More recently, a number of studies show the interest of the use of the Riemannian geometry in EEG classification. The idea is to exploit the EEG covariance matrices, instead of the raw EEG data, and use the Riemannian geometry to directly classify these matrices. This paper presents a novel Artificial Neural Network approach based on an Adaptive Riemannian Kernel, named ARK-ANN, to classify Electroencephalographic (EEG) motor imaging signals in the context of Brain Computer Interface (BCI). A multilayer perceptron is used to classify the covariance matrices of Motor Imagery (MI) signals employing an adaptive optimization of the testing set.

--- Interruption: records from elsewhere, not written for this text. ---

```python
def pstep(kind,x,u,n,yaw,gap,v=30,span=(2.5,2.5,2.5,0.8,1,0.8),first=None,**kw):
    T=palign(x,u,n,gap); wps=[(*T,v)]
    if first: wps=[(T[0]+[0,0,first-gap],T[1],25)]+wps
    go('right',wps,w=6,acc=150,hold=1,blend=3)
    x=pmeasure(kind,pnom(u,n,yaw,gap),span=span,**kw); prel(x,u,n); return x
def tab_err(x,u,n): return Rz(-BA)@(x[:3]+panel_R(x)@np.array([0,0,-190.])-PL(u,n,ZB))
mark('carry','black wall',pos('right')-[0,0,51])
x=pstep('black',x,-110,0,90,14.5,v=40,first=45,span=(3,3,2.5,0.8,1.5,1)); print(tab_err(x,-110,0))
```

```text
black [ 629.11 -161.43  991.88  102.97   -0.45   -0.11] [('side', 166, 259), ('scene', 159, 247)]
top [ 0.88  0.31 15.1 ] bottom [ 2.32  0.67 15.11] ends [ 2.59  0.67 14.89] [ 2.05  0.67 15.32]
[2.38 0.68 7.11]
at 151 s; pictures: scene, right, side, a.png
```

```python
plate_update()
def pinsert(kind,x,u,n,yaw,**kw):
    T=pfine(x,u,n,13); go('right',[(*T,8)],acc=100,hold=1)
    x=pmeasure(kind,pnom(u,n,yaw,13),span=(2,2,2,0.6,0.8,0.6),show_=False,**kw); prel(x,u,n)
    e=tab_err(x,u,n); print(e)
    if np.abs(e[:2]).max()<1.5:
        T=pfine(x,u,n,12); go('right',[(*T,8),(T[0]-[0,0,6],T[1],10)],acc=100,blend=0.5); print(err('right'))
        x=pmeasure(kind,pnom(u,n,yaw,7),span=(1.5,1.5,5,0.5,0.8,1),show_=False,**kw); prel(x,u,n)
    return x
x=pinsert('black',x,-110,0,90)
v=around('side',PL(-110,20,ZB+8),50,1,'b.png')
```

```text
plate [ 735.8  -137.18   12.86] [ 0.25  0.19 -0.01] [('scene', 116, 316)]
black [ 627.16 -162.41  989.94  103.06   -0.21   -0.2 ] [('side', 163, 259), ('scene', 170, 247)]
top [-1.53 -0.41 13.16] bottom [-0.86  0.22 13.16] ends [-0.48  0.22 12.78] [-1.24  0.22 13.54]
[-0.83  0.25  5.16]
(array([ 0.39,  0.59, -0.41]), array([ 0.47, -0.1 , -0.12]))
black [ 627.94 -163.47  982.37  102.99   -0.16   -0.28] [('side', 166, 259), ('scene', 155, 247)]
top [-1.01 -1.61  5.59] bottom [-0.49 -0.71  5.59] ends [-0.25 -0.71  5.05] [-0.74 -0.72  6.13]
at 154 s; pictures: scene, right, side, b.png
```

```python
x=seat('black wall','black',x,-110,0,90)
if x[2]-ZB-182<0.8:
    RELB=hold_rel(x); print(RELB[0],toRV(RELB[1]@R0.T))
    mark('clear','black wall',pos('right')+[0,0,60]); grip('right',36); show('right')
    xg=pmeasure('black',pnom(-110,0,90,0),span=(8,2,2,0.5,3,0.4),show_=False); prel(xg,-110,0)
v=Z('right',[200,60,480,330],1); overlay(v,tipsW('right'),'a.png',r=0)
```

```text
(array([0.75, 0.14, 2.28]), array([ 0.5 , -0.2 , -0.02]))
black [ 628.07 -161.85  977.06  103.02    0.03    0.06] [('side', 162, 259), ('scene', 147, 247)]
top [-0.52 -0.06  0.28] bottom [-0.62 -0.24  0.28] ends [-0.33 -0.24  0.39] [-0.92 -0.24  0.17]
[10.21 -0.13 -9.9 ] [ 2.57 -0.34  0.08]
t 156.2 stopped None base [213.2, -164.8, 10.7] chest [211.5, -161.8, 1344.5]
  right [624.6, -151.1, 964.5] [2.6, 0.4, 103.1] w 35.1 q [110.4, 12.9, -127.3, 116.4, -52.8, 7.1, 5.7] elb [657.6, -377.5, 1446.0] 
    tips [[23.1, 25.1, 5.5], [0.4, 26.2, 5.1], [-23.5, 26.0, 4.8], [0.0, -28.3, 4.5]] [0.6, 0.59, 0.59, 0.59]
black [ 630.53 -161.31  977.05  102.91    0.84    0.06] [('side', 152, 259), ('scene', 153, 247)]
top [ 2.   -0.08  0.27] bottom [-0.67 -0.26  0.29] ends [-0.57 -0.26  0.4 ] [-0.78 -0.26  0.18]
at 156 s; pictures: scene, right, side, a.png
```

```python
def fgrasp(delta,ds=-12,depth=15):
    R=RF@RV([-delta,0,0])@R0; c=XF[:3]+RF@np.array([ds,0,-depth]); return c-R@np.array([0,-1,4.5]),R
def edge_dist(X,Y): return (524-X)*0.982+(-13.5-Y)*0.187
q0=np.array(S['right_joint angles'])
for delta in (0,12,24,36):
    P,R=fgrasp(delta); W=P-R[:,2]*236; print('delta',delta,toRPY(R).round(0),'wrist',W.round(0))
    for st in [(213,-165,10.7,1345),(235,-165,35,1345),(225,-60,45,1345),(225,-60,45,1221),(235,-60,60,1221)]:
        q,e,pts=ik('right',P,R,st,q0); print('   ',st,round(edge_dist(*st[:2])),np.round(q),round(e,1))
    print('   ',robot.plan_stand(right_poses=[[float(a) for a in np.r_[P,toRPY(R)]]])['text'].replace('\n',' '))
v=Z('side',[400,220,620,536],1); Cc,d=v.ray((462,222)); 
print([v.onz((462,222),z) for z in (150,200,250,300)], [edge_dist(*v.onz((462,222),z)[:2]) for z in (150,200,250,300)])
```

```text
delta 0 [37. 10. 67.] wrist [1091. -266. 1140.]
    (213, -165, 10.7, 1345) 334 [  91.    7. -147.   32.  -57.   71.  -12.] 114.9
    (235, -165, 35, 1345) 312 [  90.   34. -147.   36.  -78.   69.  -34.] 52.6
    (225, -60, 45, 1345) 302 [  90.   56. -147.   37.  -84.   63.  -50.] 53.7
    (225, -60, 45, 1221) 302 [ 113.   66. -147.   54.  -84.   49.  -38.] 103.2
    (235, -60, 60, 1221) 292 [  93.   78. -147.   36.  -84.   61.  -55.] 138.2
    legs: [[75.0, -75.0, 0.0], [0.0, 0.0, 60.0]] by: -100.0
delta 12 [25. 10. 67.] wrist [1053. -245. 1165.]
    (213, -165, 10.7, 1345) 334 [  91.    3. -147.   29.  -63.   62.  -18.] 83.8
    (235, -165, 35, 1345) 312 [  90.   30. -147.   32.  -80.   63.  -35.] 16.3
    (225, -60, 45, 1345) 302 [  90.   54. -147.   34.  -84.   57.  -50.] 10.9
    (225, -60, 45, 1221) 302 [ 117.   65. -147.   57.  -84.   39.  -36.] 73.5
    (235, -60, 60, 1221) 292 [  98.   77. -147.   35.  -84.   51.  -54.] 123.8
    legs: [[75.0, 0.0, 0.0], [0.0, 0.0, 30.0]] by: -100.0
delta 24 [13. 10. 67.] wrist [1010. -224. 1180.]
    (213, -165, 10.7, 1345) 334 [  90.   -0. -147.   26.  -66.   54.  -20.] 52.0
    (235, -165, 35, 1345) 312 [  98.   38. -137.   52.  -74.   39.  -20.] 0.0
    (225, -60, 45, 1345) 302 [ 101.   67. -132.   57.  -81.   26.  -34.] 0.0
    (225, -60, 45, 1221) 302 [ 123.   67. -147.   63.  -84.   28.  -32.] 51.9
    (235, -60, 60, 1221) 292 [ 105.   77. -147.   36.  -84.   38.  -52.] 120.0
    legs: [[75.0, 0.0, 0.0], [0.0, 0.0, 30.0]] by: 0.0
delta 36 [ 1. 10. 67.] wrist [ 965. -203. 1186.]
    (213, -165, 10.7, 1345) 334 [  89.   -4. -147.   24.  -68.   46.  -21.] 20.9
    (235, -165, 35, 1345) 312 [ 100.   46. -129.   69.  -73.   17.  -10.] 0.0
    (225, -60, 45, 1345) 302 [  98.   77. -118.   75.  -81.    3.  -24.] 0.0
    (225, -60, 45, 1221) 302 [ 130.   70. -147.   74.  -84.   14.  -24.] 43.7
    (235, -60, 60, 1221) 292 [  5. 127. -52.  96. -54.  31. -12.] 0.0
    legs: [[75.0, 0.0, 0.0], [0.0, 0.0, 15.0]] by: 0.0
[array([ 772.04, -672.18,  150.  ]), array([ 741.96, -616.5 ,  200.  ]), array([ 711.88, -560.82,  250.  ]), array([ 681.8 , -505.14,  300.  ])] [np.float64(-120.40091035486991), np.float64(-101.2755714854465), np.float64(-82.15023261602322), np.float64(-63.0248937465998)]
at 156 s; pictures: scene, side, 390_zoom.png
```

The contribution of a geodesic filter is also assessed for the ANN and the original method which use an SVM classifier. The results demonstrate that the ARK-ANN performs better than the other methods and the geodesic filter gives slightly better results in the ARK-SVM, considered here as the reference method, in the case of inter-subject classification (accuracy of 87.4% and 86 % for ARK-ANN and ARK-SVM, respectively). Regarding the cross-subject classification, the proposed method gives an accuracy of 77.3% and increases the precision by 8.2% in comparison to the SVM based method.